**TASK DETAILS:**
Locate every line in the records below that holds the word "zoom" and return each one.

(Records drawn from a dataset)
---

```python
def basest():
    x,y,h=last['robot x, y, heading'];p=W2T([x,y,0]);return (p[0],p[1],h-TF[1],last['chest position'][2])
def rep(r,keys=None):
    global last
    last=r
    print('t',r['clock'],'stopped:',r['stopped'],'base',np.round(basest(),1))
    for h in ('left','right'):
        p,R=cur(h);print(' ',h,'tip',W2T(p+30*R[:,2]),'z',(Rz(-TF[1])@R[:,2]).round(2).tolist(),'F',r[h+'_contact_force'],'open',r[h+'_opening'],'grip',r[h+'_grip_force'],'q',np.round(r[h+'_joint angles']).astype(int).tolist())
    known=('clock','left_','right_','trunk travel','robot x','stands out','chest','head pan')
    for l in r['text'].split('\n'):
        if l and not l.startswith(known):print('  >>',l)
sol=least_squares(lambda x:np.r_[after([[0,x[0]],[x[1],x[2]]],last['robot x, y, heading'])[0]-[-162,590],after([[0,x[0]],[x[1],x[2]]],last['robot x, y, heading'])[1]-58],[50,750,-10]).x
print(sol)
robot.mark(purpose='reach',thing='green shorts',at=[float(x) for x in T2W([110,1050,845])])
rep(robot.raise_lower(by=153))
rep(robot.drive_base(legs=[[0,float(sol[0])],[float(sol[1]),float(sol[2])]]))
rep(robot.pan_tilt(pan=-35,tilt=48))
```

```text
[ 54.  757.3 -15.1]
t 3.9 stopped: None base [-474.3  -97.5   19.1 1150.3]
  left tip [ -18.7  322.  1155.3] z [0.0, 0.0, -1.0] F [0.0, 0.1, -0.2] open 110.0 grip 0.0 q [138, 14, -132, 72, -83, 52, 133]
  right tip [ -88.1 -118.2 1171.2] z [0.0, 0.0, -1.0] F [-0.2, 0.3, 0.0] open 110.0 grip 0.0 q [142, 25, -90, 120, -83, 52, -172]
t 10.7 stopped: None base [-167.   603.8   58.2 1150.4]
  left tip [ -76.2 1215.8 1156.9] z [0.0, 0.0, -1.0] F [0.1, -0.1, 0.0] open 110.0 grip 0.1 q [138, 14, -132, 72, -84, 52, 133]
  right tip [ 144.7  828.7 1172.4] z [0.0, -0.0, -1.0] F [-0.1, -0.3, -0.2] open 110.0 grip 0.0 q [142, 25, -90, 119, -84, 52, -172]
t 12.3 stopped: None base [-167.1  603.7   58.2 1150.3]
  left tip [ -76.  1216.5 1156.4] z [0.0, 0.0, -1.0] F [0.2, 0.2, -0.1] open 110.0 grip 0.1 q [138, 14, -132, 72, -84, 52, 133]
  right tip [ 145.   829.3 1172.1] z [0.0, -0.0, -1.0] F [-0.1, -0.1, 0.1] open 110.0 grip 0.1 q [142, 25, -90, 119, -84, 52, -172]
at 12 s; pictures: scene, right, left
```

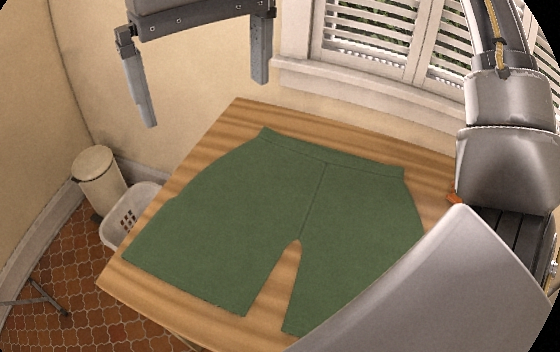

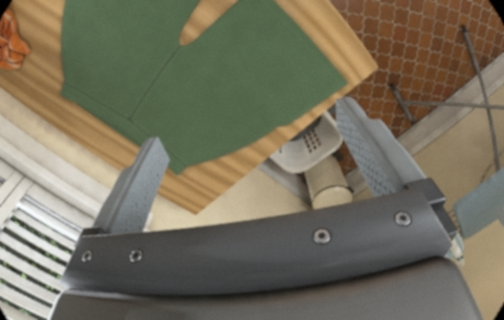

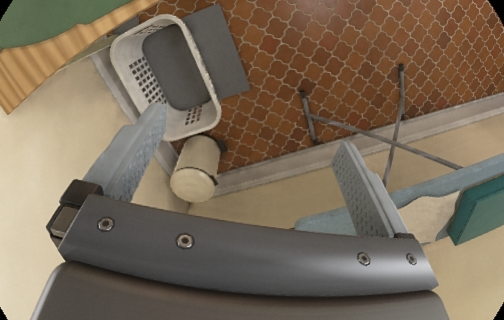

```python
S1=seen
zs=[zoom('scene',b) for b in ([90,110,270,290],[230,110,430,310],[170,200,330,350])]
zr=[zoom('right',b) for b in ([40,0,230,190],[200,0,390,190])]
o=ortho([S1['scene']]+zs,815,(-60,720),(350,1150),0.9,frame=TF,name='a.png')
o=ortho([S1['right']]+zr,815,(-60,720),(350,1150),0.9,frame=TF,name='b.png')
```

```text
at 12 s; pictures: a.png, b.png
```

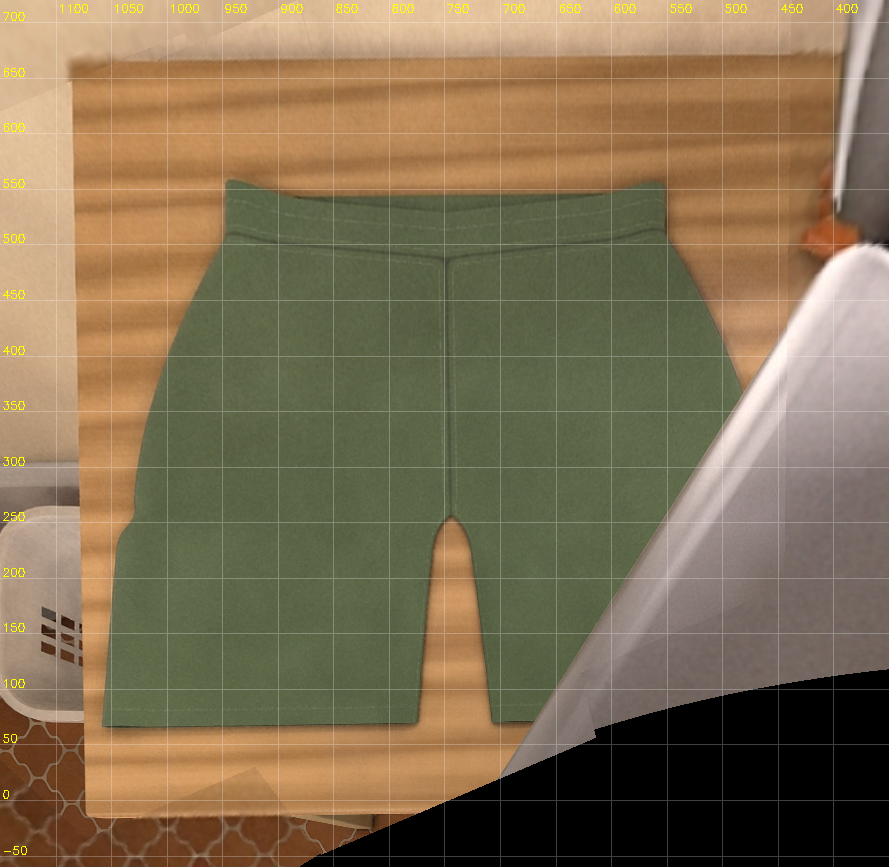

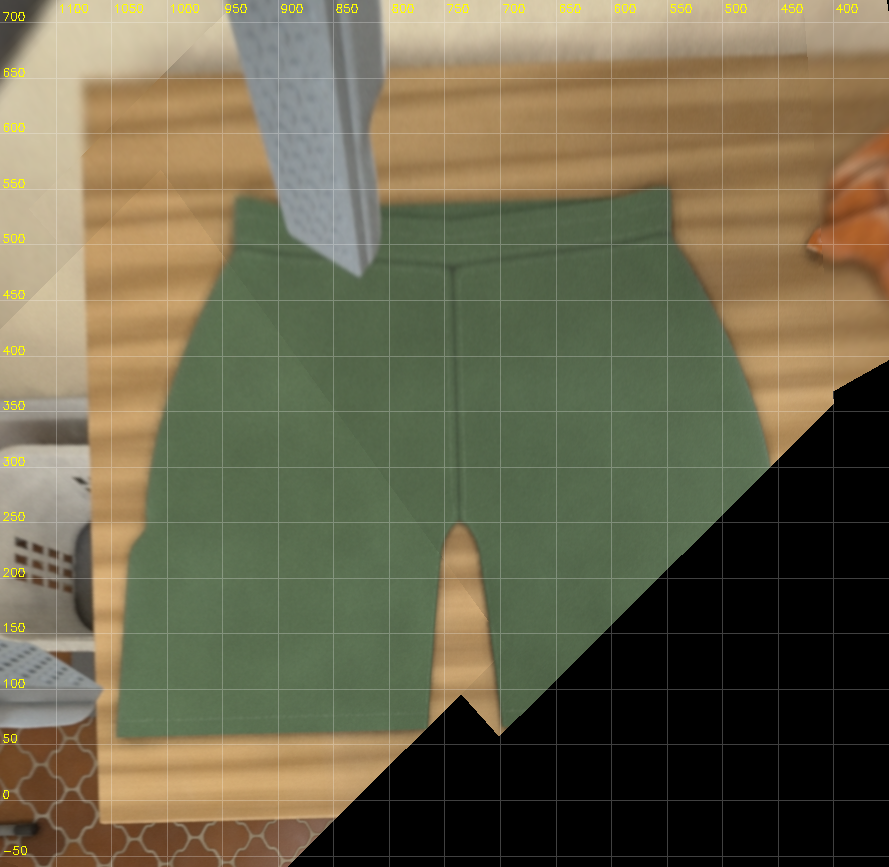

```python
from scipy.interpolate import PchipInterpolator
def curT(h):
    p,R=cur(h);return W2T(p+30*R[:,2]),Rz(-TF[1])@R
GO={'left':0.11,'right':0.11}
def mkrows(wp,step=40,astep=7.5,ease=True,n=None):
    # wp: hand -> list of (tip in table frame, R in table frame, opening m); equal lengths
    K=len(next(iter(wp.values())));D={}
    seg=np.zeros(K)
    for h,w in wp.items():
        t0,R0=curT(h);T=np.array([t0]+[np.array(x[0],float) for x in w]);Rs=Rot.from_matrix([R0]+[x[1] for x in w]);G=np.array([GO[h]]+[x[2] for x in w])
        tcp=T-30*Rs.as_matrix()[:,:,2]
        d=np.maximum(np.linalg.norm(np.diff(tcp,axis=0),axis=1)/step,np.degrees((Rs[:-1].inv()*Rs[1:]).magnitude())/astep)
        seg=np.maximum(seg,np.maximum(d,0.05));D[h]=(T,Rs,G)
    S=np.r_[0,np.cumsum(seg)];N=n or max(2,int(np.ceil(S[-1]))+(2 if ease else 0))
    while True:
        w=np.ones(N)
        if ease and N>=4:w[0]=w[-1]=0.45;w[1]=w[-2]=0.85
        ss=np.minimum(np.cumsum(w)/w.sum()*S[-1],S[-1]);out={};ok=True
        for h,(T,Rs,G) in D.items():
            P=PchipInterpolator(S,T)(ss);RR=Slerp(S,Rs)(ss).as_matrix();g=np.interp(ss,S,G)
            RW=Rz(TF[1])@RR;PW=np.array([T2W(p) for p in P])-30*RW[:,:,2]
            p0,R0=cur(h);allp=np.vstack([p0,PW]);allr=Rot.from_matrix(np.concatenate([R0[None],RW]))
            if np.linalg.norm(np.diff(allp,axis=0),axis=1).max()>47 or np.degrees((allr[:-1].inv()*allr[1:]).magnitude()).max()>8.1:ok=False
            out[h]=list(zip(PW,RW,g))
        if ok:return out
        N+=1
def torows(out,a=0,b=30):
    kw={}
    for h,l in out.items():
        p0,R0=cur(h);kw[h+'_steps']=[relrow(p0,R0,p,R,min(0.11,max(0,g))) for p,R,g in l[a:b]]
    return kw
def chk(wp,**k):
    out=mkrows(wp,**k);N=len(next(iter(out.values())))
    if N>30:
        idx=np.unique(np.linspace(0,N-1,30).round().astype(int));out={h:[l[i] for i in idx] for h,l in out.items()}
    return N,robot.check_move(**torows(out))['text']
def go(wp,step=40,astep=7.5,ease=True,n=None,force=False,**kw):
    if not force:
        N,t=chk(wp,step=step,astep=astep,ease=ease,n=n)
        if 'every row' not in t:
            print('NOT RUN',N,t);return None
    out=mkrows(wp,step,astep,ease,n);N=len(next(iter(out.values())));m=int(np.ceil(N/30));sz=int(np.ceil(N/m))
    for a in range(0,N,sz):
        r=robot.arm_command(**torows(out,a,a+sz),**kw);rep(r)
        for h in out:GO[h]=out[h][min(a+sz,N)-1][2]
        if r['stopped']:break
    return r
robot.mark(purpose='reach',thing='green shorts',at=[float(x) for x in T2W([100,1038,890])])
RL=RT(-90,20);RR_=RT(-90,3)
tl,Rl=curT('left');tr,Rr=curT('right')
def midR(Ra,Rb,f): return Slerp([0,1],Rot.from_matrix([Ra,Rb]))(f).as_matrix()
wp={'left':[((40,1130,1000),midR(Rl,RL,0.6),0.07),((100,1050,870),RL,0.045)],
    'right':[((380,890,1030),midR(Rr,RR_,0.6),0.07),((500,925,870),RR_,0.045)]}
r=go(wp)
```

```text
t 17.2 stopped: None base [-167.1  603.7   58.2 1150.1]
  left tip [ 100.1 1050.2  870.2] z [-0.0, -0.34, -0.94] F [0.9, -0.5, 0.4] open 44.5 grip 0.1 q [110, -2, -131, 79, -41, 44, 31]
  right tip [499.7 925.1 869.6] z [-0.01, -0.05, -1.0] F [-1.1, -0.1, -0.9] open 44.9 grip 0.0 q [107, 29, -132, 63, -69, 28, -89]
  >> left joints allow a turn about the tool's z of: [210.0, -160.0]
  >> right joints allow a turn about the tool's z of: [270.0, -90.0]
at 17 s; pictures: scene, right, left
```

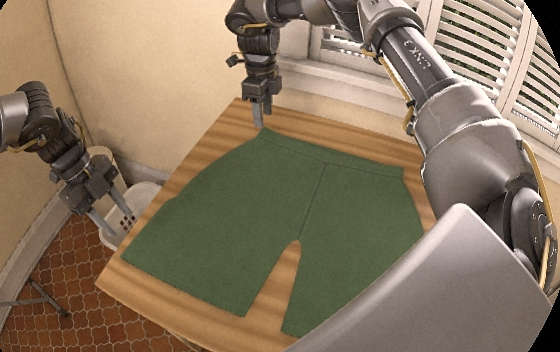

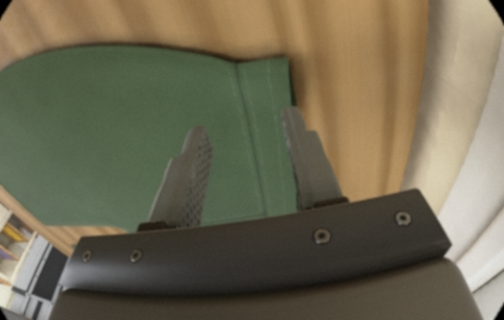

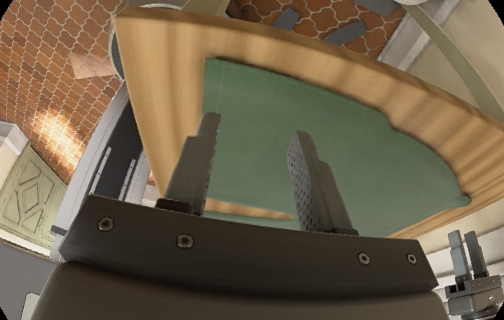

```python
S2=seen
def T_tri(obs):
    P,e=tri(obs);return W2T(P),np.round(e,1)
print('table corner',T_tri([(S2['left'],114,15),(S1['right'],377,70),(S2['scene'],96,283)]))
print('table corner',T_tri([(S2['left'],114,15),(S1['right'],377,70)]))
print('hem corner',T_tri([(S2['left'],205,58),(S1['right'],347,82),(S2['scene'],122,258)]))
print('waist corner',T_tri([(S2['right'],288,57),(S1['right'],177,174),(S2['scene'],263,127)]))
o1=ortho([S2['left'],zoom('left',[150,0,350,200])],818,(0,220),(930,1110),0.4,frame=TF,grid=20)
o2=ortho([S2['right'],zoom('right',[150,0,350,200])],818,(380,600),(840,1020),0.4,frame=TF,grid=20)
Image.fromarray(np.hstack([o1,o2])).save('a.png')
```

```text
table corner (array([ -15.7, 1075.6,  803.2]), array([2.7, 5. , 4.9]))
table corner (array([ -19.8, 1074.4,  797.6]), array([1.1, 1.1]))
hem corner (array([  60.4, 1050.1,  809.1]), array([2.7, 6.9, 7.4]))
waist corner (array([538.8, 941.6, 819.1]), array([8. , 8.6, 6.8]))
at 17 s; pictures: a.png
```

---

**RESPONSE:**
zs=[zoom('scene',b) for b in ([90,110,270,290],[230,110,430,310],[170,200,330,350])]
zr=[zoom('right',b) for b in ([40,0,230,190],[200,0,390,190])]
o1=ortho([S2['left'],zoom('left',[150,0,350,200])],818,(0,220),(930,1110),0.4,frame=TF,grid=20)
o2=ortho([S2['right'],zoom('right',[150,0,350,200])],818,(380,600),(840,1020),0.4,frame=TF,grid=20)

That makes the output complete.